Ancora la solista (3’09”) reitera il tema nella sua forma originaria, con attacco dalla
sopratonica.
Inizia poi (3’46”) una sezione centrale (12/8) in
ritmo puntato, introdotta da clarinetti e fagotti che chiama in causa (3’50”)
la solista; si sviluppa qui (4’05”) la melodia del secondo tema, la quale poi sfocia (4’26”) in un passaggio in MI maggiore,
ripreso (4’27”) anche
dagli archi e (5’26”) dai clarinetti. Sezione conclusa (6’12”) ancora dai legni, che riportano la solista (6’42”, 9/8) ad
iniziare la ripresa, con il tema
principale; ripetuto anche dai violini (7’06”). Ancora un intervento dell’intera orchestra (7’28”) e poi è la solista che va a chiudere (da 7’39”) il movimento.
Il quale peraltro si concatena senza soluzione di
continuità al Secondo
movimento (Lento, 4/4, 8’32”)
introdotto da violenti pizzicati
della solista e da veloci incisi (8’43”) che anticipano il tema principale. Una
cadenza della solista (9’19”) e
ancora un alternarsi di tempi veloce e lento porta definitivamente (10’04”) allo
stabilirsi dell’Allegro molto. Questo
si potrebbe indicare come un tradizionale Scherzo,
è in SOL maggiore (relativa del MI minore di impianto del concerto).
La
parte veloce è caratterizzata da un tema suonato con semicrome ribattute, una
specie di moto perpetuo che esalta le qualità virtuosistiche della solista. A 10’39” subentra una prima pausa di riflessione (ma è forse
esagerato assimilarla al classico Trio...)
Torna a 10’53” il veloce tema principale, ancora interrotto (11’35”) dall’oasi di quiete, che dura assai poco, per far
posto al suo ritorno (11’53”).

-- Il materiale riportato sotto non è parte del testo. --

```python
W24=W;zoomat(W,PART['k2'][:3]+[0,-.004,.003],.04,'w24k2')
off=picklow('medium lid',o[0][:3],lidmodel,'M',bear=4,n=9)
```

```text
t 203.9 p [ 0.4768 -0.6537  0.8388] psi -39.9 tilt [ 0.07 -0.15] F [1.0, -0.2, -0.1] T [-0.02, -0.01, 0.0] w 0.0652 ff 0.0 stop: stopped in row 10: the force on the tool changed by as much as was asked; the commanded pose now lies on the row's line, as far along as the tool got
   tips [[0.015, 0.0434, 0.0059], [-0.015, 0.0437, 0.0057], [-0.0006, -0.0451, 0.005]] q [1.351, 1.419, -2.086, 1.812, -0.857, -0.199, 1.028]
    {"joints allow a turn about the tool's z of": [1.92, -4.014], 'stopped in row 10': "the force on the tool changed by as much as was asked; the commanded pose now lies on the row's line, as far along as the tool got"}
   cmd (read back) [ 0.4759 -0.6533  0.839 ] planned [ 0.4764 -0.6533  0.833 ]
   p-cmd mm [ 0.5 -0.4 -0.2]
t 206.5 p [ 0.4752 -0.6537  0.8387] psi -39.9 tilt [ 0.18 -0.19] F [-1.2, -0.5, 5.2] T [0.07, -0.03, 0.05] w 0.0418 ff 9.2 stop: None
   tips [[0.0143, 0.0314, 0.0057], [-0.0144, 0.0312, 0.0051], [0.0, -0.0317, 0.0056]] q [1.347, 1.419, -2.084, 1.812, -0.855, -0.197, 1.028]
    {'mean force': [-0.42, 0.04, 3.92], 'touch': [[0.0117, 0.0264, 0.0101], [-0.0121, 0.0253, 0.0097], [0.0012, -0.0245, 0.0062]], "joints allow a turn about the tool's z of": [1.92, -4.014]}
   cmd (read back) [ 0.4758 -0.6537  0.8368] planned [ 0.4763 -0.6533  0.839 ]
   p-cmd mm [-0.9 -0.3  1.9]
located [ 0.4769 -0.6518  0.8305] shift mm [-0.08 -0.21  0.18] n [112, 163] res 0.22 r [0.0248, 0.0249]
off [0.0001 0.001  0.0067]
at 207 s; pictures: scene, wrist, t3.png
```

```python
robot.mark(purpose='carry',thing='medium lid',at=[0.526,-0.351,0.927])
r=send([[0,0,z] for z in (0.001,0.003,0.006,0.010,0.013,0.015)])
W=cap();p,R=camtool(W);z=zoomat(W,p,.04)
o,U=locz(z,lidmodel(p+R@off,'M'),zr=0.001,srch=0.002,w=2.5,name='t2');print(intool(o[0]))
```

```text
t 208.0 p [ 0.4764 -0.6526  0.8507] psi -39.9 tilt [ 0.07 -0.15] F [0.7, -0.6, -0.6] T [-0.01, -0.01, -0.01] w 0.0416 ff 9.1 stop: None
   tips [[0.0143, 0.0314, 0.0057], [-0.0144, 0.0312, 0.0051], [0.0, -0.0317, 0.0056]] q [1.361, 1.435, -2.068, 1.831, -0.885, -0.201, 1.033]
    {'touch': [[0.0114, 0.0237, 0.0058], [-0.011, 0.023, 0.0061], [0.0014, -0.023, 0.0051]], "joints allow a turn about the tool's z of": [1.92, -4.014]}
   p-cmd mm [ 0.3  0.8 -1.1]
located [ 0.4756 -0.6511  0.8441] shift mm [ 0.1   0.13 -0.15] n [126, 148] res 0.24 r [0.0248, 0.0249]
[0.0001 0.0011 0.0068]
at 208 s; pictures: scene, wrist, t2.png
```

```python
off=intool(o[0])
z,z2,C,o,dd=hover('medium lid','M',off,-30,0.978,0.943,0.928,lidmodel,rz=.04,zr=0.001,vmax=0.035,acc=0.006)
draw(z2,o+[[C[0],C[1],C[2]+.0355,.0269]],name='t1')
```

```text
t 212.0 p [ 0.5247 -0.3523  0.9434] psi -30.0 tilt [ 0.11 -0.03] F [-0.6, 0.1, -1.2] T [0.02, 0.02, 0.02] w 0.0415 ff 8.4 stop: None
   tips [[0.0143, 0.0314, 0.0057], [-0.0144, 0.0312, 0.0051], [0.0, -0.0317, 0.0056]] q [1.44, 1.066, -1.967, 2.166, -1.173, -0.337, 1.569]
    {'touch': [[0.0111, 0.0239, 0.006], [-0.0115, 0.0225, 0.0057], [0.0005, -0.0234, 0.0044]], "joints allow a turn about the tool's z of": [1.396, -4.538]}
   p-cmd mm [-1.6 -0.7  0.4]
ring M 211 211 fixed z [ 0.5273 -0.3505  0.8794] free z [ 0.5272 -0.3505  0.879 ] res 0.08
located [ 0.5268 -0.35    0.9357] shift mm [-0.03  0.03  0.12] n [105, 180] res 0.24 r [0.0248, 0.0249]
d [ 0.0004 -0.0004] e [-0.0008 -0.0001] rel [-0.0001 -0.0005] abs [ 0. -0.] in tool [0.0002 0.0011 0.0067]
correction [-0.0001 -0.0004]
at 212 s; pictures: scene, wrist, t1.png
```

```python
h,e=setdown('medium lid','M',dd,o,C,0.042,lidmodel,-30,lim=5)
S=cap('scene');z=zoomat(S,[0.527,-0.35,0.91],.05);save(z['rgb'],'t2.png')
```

Un ultimo respiro (12’15”) e poi la tumultuosa conclusione.
Eccoci ora (13’01”)
all’Adagio, 3/8 in SIb
maggiore (ma con diverse divagazioni) di sole 60 battute, che impegnano
continuamente (dopo alcune esitazioni iniziali e salvo una breve sosta di due
battute, a 15’11”) il violoncello solista. Che espone una lunga e sognante
melopea, chiusa sulla dominante FA.
Il finale Allegro
(2/4) occupa quasi la metà dell’intero brano, e inizia (18’19”) in
SIb minore, per poi tornare a MI minore, dove (18’29”) la solista (tempo Moderato) attacca un quasi-recitativo di nove battute di SOL
maggiore, 4/4; seguito (19’34”) da una cadenza di due, in MI minore, che conduce al rondo (Allegro ma non troppo, 2/4, 19’59”). Dopo
l’esposizione del tema da parte della solista, le risponde l’orchestra (20’11”)
e dopo un altro dialogo arriviamo (20’42”) ad un breve episodio in SOL
maggiore. Ora solista e orchestra collaborano in modo serrato (in particolare
intervengono i legni) in una sorta di grande sviluppo che culmina (23’11”)
nella ripresa del tema principale, ancora seguita da uno stretto confronto fra
solista e orchestra, che poi rimane sola a chiudere la sezione.
Qui (23’56”)
la solista espone un motivo in DO maggiore, quindi si torna al tema principale (24’34”)
nell’orchestra cui segue (24’43”) la risposta della solista.
Il tempo si allarga progressivamente (25’05”, poco più lento); solista ed orchestra dialogano dolcemente,
reiterando (26’53”, 3/4) un motivo di carattere lirico ed appassionato che
ricorda quello dell’Adagio.
Poi ecco una sorpresa:
si era già timidamente affacciato poco prima (26’42”) ma ora, a 28’17”,
si palesa in tutta chiarezza: il Tristanakkord!
A 29’31”, quasi recitativo,
4/4, tornano ciclicamente nel violoncello solista gli accordi di MI minore dell’inizio
del primo movimento, prima che (30’01”, Allegro molto, 2/4) arrivi la rapida chiusura sul tema principale.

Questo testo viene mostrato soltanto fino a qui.